Антонина думала о своем «люблю», которое она сказала так смело. Ведь она знала, что не любит Шилаева, что это каприз, который может завтра пройти… Но она инстинктивно чувствовала, что нельзя ему сказать правды, если хочешь им овладеть; что нужно лгать и лгать… У кого она хотела отбить этого человека? На что он ей был нужен? Откуда эта влюбленность? И все-таки воспоминание о «люблю» – мучило ее, как всегда мучит всякая ложь. На минуту им обоим стало страшно, захотелось, чтобы ничего не было.

– Скоро приедет ваша жена? – спросила Антонина резко, когда они уже подъезжали к дому.

Он вздрогнул.

– Да, скоро… Через неделю… Очень скоро… – Но, прощаясь с ним на крыльце, Антонина улыбнулась и, удерживая его руку, сказала:

– До завтра… Завтра вечером… Хорошо?

XI

Поезд-express из Генуи приближался наконец, после целого дня пути, к месту своего назначения. Давно уже в окна мелькали: с одной стороны – море, а с другой – непрерывная улица, ряды домов и домиков, кое-где оттененных южными деревьями: невысокими пальмами и кактусами. У станций возвышались стройные и шумные отели, где, вероятно, томилось много больных, приехавших сюда в надежде поправиться и отдохнуть. Туннели слепили глаза, наполняя узкие купе вагонов удушливой каменноугольной пылью. У окна одного купе первого класса сидела дама, миловидная, но с болезненным цветом лица, одетая дешево и скромно. Против нее, тоже у окна, помещалась ее спутница, совсем молоденькая девушка лет семнадцати, также в скромном туалете; но, несмотря на темную одежду, наружность девушки бросалась в глаза – так она была оригинальна.

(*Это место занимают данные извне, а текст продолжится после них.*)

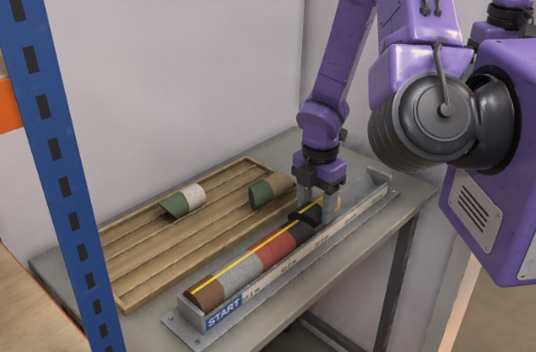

Француз в цилиндре, с розой в бутоньерке, севший за несколько станций, все поглядывал на девушку и, наклоняясь вперед, говорил что-то тихо своему товарищу напротив. Уже смерклось – и очень быстро – и, при тусклом свете белого круглого фонаря на потолке, виднелись только серые панталоны товарища, а лицо скрывалось в тени.

Девушка была очень худа, даже до неприятности, с продолговатым, ровно-бледным лицом. И на этой яркой бледности, скорее белизне, странно выдавались еще более яркие, пушистые и широкие брови светло-рыжего цвета. Такие же ресницы закрывали глаза непомерной величины, жидко-зеленого цвета днем и казавшиеся совсем без краски вечером. Она сняла шляпку, и лучи фонаря осветили ее голову, такую же блестяще-рыжую, как брови и ресницы. Ее негустые волосы падали вниз, не достигая плеч, отдельными жидковатыми локонами, точно полуразвившимися. Она сидела, крепко сжав руки и губы, и смотрела в окно, изредка отвечая сестре на ее вопросы.

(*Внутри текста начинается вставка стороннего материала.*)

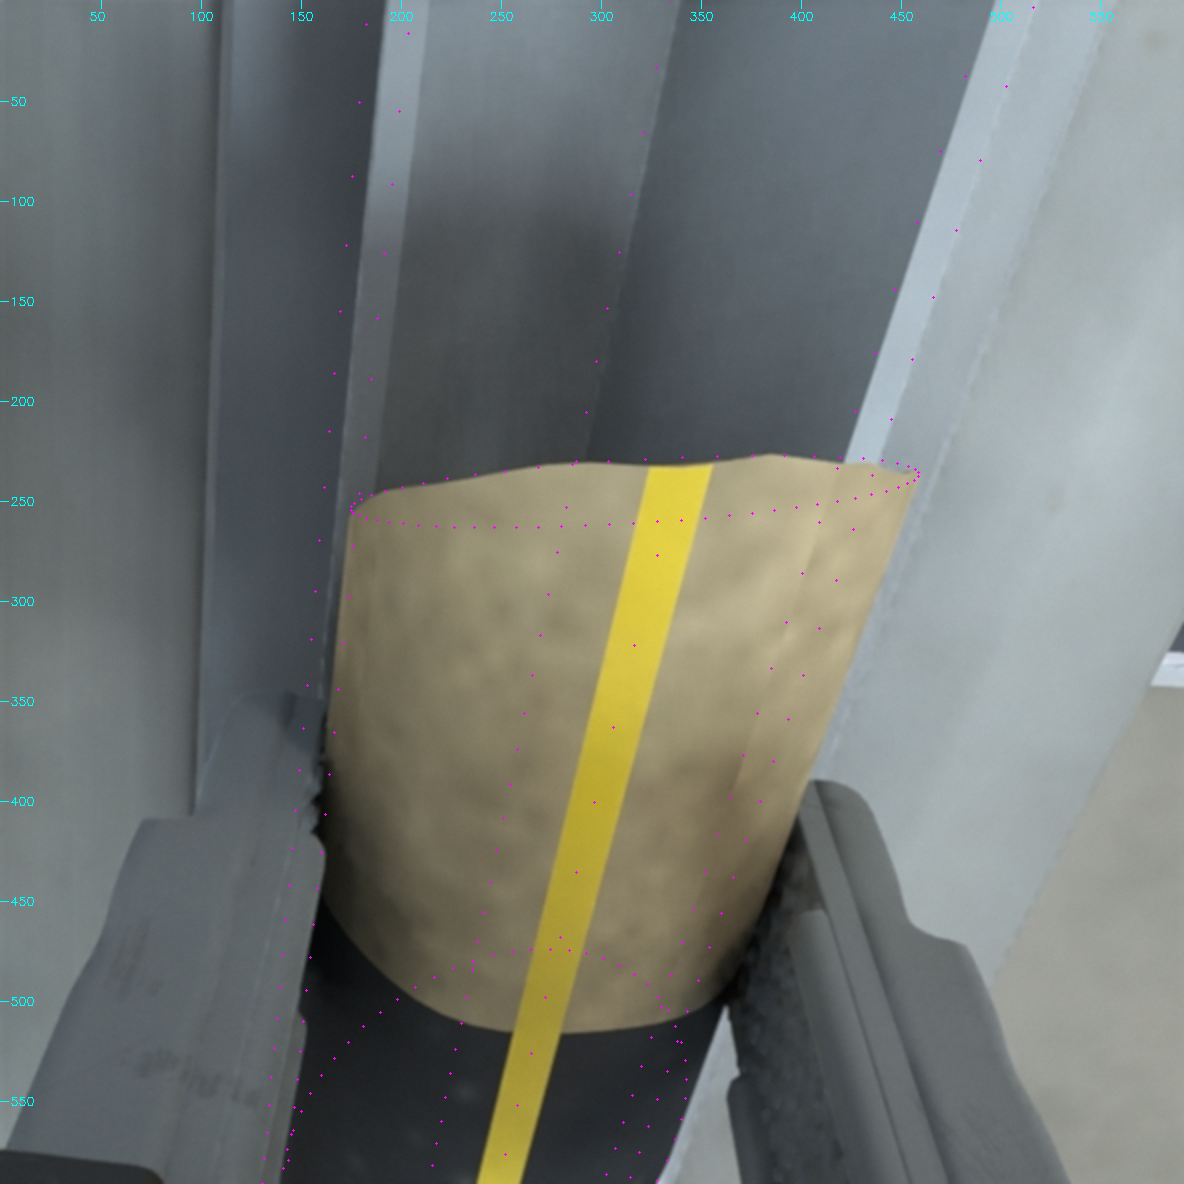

Болезненная дама – была Веруня Шилаева, спешащая на свиданье к мужу, а рыжая девушка – ее сестра Люся, которую Веруня взяла с собою по просьбе матери, ввиду очень слабого здоровья Люси. За одну зиму она перенесла бронхит и воспаление легких. Ей необходимо поправиться на юге. Веруня долго не решалась все-таки везти сестру. Послала Павлу Павловичу пять телеграмм, на которые он отвечал одной, очень ясной: «jdou obeich». Тогда Веруня решилась, хотя все-таки чего-то трусила. И чем ближе она была к городу, – где, как она знала, ее ждет муж, – страх все увеличивался. Она просто-напросто боялась мужа, от которого отвыкла.

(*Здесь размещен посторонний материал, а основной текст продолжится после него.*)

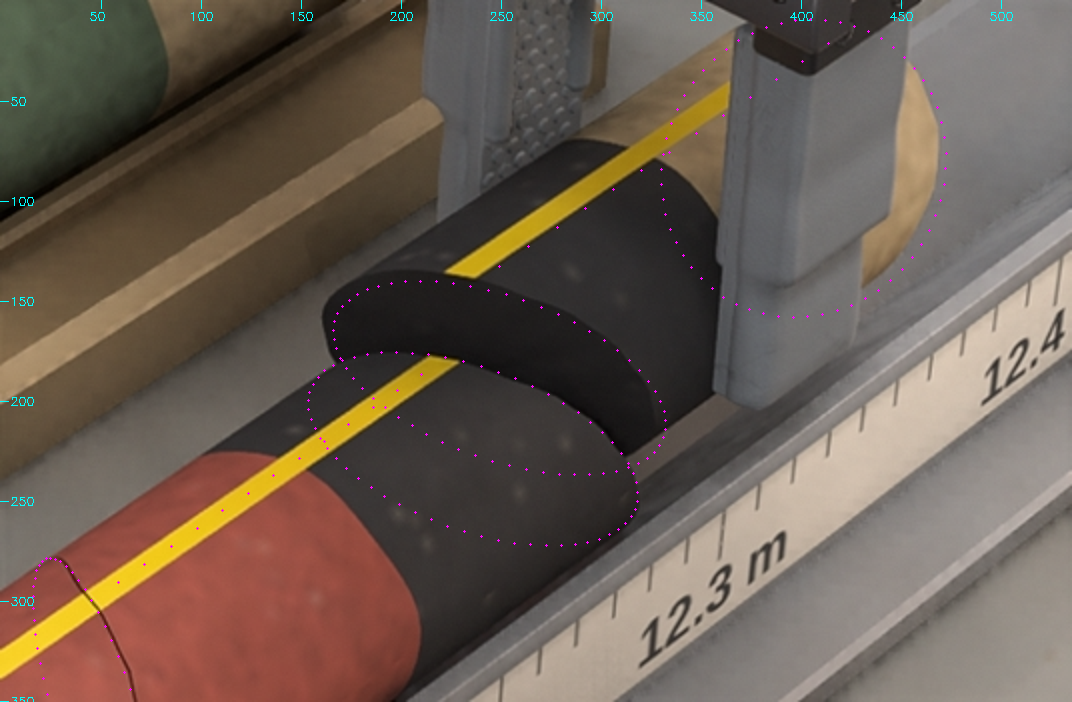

Напрасно Веруня старалась развлечь себя разговором с Люсей. Всю дорогу Люся была сумрачна и серьезна; она и дома, впрочем, говорила мало и неласково. С каждой станцией, которые здесь мелькали чуть не через пять минут, пассажиров в купе прибавлялось. Веселые, нарядные француженки шелестели шелком и болтали без умолку. Но разговор вертелся только на одном – на рулетке: публика возвращалась из Монте-Карло. Слышались бесконечные и бесцеремонные возгласы и слова: paire… rouge… impaire… gagne… en plein… manque… trente et quarante.